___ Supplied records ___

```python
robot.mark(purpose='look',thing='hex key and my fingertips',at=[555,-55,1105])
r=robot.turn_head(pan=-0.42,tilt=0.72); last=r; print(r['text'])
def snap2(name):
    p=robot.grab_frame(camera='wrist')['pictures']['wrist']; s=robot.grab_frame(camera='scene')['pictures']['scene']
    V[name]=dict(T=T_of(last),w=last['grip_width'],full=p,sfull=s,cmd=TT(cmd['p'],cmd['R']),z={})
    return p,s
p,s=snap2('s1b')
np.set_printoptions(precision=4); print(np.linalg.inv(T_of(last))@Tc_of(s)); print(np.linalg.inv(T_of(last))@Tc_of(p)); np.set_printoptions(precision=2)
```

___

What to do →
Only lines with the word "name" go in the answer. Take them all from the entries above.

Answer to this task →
def snap2(name):
    V[name]=dict(T=T_of(last),w=last['grip_width'],full=p,sfull=s,cmd=TT(cmd['p'],cmd['R']),z={})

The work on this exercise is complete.